NovelToon NovelToon
Restu Yang Ditarik Kembali

Restu Yang Ditarik Kembali

Status: tamat
Genre:Penyesalan Suami / Mengubah Takdir / Balas Dendam / Tamat
Popularitas:321.6k
Nilai: 5
Nama Author: blcak areng

Sepuluh tahun membina rumah tangga, Adila mengira restu mertua adalah pelindung abadi bagi cintanya dan Revan. Namun, segalanya runtuh saat Meisya sahabat masa lalu Revan hadir membawa janin di rahimnya karena suaminya meninggal.

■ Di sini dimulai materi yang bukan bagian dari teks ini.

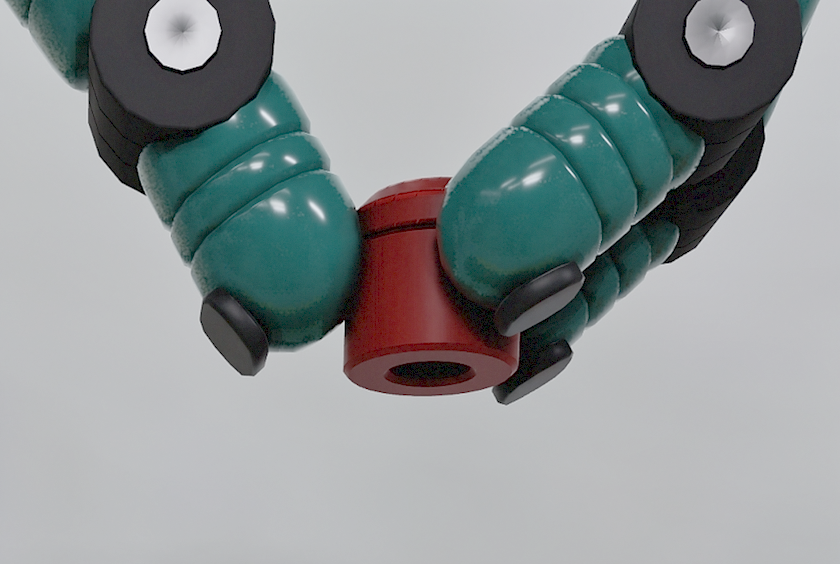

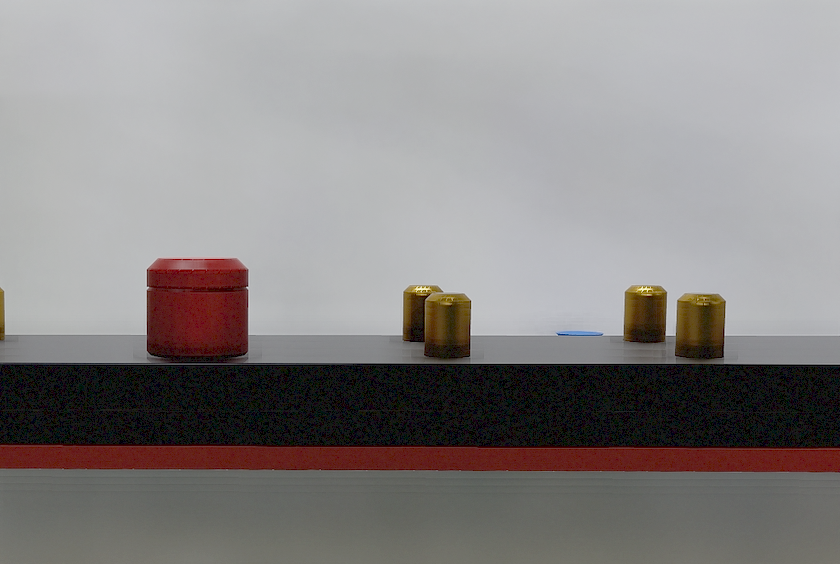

​Tiba-tiba, pengorbanan Adila sebagai istri sekaligus calon dokter yang mandiri justru menjadi senjata untuk memojokkannya. Karena dianggap mampu berdiri sendiri, Adila dipaksa mengalah. Revan mulai membagi perhatian, waktu, hingga nafkah bulanan demi menjaga Meisya yang dianggap lebih rapuh.

​Hati Adila hancur saat melihat Revan membelai perut wanita lain dengan kasih sayang yang seharusnya menjadi miliknya. Ketika restu itu ditarik kembali dan posisinya sebagai istri perlahan dijandakan di rumah sendiri, masihkah ada alasan bagi Adila untuk bertahan? Ataukah gelar dokter yang ia kejar akan menjadi jalan baginya untuk melangkah pergi dan meninggalkan pengkhianatan ini?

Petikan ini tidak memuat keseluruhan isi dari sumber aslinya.